“F is for Family”
Remember the feeling when you’re eating a giant apple; it’s a huge Red Delicious, neatly sliced into eight pieces with the pit carved out. The eight pieces, laid out in a straight line, are made into a public buffet just for you. This is the very essence of leisure. What can be more relaxing than the ability to choose from identical slices of an apple when watching a great new animated series on Netflix? Bill Burr is voicing the protagonist in his trademark angry-about-stuff tone. Everything about that character screams frustration and disappointment with life. His life is loud and chaotic. Not yours though. You are sitting on your couch, yet to shower, because its a Saturday in your life. In your life, you get to pick from identical slices of an apple.

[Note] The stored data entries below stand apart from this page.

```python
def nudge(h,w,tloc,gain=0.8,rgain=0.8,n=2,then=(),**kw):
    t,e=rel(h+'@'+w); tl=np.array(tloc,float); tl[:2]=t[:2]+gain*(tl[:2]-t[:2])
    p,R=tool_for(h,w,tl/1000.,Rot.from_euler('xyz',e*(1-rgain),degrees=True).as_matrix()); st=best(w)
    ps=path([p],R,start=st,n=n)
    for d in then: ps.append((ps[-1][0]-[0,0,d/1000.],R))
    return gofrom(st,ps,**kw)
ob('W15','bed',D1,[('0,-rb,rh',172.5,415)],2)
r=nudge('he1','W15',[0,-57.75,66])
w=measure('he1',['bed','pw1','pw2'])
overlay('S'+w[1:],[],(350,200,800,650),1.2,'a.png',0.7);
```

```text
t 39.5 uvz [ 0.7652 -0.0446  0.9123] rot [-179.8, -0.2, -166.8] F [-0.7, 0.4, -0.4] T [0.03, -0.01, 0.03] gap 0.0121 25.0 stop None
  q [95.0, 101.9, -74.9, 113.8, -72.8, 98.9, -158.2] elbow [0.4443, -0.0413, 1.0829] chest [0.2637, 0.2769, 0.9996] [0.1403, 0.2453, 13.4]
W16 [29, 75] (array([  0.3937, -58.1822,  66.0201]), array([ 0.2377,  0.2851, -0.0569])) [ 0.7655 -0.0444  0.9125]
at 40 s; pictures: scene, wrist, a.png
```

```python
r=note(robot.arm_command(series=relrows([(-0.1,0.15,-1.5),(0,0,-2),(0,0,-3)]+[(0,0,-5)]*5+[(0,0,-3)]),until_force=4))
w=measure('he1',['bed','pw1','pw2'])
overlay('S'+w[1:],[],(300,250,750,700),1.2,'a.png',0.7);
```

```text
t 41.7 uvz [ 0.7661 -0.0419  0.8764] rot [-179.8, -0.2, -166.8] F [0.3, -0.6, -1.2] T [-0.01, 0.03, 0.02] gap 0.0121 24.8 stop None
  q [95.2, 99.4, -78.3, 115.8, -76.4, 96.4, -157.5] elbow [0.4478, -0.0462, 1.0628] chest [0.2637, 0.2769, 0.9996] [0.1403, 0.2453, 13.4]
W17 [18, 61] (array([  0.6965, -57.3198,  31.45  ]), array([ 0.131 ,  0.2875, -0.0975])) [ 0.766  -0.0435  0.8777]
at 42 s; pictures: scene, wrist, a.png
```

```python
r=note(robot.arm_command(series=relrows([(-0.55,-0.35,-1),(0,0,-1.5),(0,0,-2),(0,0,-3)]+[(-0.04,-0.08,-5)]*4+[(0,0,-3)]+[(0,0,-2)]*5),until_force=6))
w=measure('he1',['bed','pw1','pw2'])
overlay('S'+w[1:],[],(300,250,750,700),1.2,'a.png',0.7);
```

He is funny though, so you get caught up in this new animated series and lose track of your day. Obviously, Netflix is looking out for you; it snaps you out of your binge to ask if you’re still watching. That’s when it hits you – you’re still craving an apple. You were binge-watching and binge-eating. In that moment, when Netflix snaps you out of your flow, you feel deprived. The deprivation goes beyond the drone of Bill Burr’s character. You feel deprived of your apple when the numbing stimulus of mild entertainment ceases. You notice that you’ve got used to being distracted from your apple craving, and you are filling the gap with the background noise of Burr’s blatant racism masquerading as comedy. Because you’ve suppressed your honest and sincere appreciation of a performance. You prefer voluntary laughter over turning Netflix off to shower that day.
Or, may be you haven’t suppressed anything, and the remote really is way over there. Either way, the background chatter from the show has diverted your attention away from your enjoyment of the apple. You’re too invested in the show. Remember how much better than Bill Burr you felt, because you were enjoying the perfect apple on your perfect couch on a perfect Saturday, and he wasn’t? But now, you and he aren’t that different. Ever since Netflix paused to ask if you were still watching all those minutes ago, you’ve been living the cacophonous life of that character. All the noises and voices that were coming from the TV are now just bouncing around in your head. Your craving for apples and perfection has given way to the need for the opioid doses of irrelevant stimuli.
So, just as you pick yourself up to find the remote to continue the show, you find two more slices of that once perfect Saturday-afternoon-apple, brown from oxidation, but still red and delicious from a return to consciousness.